Bologna. Non so a che età le strade di questa strana, bizzarra accozzaglia di antico e moderno, di intimismo e di vitalità, abbiano iniziato a parlarmi la lingua della magia notturna, quella che soltanto qui, forse, è possibile apprezzare per intero. Ma so che non hanno ancora smesso. Probabilmente sarà stato durante una delle mie prime serate in discoteca, sui sedici o diciassette anni, ma è comunque un fatto che quello che è possibile attingere qui, in queste ore, anche procedendo in terza con il motore imballato per i semafori lampeggianti dei viali, è qualcosa di inestimabile. Per me, poi, cresciuto a cavallo di due provincie così diverse come Bologna e Ferrara, i sentimenti sono, se possibile, ancora più intensi.
Certe città hanno la caratteristica di accoglierti a braccia aperte, e non tanto per la gente o per qualcosa in particolare, ma per il clima che ci si respira. Bologna fra queste è forse la più disposta a cederti la sua fiducia incondizionata. E il beneficio, strano a dirsi, dura per sempre.

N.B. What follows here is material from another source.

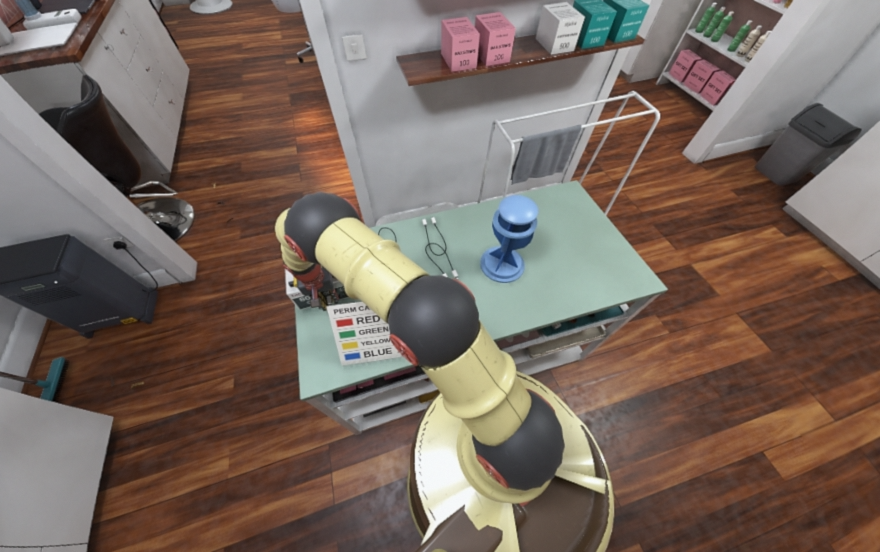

In alcune giornate, con il sole ancora alto, mi capita di pensare che forse non ho nessuna voglia di imbucarmi un’altra volta in una cena e in un dopocena al pub con i miei amici, ma poi va a finire che esco ugualmente, e non certo perché abbia paura della solitudine, perché la tema, è soltanto che questa città ha la caratteristica di attirarti fuori, per le strade, con la potenza di un magnete. A volte la guardo, dalla finestra del mio appartamento, e ho sempre l’impressione di perdere qualcosa di considerevolmente interessante, e anche se magari la maggior parte delle serate le trascorri fissando la solita lente della solita birra media in locali fumosi, interrogandoti fuori orario sulle questioni esistenziali più profonde, non hai mai la sensazione di sprecare il tuo tempo.
A Ferrara, ad esempio, è molto diverso. Quando sei in un pub della città estense non hai mai l’impressione di trovarti al centro della funzione normale e imprescindibile della serata, sembra sempre il passatempo elevato di un ceto scelto cresciuto a forza di Country Club e partite di golf. Non dico che a Bologna tutti si presentino nei locali con pantaloncini corti e magliette dalle stampe improponibili, è soltanto l’approccio a essere differente.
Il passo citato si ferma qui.